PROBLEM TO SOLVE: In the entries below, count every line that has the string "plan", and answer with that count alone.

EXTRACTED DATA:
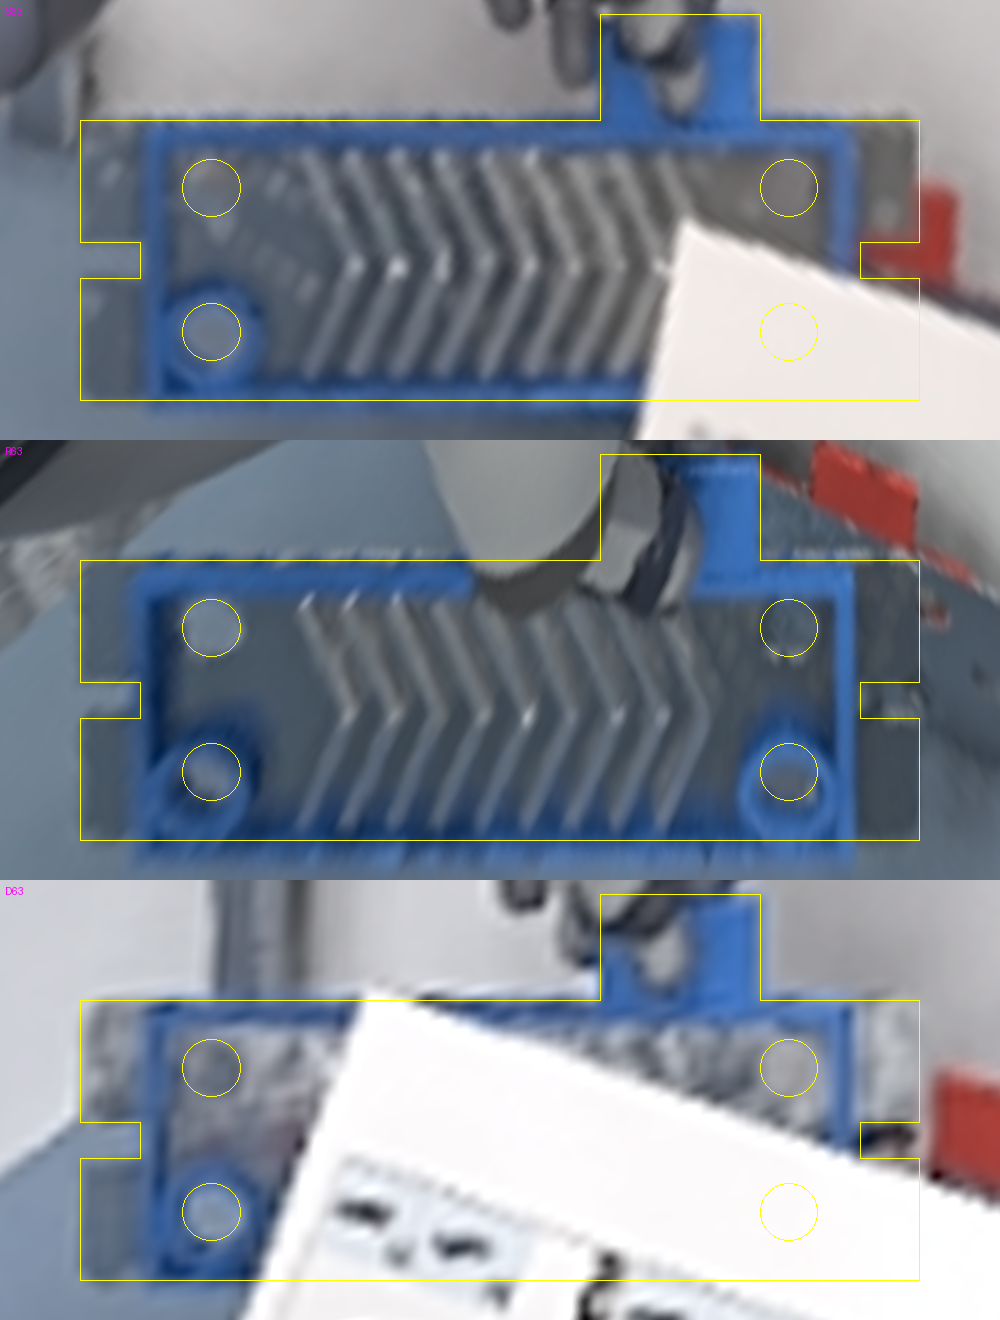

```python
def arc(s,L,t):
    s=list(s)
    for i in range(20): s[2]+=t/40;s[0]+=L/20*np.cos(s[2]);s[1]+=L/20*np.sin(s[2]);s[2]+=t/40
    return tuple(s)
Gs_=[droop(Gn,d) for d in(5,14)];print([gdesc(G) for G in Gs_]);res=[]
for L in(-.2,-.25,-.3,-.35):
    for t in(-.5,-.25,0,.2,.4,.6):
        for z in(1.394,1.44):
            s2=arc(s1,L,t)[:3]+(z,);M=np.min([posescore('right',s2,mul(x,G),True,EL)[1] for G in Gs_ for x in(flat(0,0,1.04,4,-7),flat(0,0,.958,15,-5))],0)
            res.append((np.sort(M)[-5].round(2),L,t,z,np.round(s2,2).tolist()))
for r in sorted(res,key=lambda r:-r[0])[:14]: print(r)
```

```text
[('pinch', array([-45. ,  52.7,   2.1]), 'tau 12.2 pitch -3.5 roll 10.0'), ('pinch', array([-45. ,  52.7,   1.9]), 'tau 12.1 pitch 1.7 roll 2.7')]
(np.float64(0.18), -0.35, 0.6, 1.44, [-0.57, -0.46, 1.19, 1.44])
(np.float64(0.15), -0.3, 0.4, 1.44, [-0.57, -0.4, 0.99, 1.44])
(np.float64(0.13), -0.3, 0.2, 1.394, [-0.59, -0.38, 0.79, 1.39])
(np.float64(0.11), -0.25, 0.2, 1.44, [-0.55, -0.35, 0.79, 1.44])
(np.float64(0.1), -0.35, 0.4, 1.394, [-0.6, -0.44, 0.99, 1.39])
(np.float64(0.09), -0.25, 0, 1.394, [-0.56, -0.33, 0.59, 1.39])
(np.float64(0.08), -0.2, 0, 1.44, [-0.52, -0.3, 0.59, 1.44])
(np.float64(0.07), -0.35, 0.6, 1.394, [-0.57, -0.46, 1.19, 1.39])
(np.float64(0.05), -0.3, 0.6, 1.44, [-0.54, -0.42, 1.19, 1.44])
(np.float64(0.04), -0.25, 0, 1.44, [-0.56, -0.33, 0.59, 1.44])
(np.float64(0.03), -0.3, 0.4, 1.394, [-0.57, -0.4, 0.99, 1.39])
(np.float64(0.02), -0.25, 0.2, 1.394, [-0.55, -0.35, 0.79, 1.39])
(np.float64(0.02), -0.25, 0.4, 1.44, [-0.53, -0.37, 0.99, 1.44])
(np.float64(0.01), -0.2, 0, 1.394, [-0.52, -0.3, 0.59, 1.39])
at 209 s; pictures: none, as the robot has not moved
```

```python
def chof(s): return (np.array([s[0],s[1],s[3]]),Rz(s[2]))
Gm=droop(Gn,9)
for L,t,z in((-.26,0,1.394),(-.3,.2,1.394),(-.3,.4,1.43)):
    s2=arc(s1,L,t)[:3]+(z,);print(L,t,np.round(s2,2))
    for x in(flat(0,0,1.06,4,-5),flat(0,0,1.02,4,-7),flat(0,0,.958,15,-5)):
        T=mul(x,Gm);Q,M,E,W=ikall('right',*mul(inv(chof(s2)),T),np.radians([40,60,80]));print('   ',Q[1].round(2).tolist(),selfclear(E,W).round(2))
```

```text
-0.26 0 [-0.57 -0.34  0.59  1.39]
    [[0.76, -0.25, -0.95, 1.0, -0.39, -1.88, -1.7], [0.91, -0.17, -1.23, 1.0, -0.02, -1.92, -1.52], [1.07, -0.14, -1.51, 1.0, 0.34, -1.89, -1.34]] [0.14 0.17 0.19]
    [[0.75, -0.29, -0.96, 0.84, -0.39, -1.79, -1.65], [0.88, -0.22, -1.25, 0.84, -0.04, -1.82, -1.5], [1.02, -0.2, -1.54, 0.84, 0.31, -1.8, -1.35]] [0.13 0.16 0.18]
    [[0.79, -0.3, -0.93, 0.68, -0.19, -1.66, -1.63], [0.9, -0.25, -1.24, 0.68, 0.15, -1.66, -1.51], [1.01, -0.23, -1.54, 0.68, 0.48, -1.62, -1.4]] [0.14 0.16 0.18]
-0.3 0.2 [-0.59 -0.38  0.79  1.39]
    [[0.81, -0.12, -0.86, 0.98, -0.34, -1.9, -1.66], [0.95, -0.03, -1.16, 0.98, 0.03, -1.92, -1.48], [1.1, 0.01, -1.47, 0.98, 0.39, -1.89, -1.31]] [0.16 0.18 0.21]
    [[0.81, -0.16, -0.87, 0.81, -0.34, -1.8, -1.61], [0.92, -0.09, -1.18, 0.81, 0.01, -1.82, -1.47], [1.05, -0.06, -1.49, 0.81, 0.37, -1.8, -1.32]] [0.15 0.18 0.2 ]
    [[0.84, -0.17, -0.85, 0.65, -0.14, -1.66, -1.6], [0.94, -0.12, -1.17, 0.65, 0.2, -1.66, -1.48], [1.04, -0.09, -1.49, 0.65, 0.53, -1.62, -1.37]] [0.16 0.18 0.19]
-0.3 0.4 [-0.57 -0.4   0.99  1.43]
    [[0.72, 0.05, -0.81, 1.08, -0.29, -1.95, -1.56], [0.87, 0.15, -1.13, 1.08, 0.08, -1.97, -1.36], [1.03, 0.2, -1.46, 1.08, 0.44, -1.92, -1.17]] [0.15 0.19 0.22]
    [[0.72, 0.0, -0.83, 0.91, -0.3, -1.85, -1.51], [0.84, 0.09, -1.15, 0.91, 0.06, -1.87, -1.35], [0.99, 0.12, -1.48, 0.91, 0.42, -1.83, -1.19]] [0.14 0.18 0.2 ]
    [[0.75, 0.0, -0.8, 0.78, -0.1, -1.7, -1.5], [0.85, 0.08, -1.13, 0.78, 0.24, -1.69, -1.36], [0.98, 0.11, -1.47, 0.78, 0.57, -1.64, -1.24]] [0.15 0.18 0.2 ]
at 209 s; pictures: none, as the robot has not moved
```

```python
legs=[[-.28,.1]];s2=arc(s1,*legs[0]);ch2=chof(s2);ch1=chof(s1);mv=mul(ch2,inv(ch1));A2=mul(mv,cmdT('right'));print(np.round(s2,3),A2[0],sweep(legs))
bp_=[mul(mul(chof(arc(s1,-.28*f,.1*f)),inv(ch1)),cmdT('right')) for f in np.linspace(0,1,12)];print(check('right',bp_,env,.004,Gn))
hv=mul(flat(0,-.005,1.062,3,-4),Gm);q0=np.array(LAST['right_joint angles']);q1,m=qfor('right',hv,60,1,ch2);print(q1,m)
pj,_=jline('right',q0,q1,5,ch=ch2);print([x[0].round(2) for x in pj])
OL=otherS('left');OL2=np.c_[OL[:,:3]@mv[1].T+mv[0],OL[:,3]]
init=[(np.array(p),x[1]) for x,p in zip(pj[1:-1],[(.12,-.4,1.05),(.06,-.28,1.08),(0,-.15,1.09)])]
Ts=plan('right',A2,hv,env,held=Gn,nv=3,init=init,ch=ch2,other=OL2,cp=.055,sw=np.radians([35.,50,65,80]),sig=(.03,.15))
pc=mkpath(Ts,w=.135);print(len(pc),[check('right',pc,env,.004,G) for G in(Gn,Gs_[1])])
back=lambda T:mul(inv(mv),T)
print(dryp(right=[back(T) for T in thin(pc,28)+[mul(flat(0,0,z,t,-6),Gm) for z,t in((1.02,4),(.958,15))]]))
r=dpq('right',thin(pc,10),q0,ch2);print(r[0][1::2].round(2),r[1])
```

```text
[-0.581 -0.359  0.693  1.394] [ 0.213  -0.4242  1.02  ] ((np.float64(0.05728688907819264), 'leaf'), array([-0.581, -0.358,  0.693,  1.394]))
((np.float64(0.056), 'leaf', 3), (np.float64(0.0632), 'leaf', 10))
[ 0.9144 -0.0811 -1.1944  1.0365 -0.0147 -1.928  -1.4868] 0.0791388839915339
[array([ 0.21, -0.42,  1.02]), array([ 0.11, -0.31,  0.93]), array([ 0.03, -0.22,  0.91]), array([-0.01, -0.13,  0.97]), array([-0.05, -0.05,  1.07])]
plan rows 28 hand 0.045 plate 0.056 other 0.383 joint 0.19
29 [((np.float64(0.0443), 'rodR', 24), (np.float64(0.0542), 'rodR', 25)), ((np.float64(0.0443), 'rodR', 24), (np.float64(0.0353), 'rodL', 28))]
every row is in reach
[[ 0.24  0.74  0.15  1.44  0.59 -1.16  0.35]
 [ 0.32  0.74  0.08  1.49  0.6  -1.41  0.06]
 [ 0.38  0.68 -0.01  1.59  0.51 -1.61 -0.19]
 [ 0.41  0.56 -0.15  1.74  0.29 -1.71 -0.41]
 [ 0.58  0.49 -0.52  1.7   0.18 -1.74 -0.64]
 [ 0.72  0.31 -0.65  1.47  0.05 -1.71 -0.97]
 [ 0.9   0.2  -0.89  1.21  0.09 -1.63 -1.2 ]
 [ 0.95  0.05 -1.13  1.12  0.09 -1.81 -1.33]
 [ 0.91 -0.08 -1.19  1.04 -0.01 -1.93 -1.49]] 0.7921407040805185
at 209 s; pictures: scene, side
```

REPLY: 2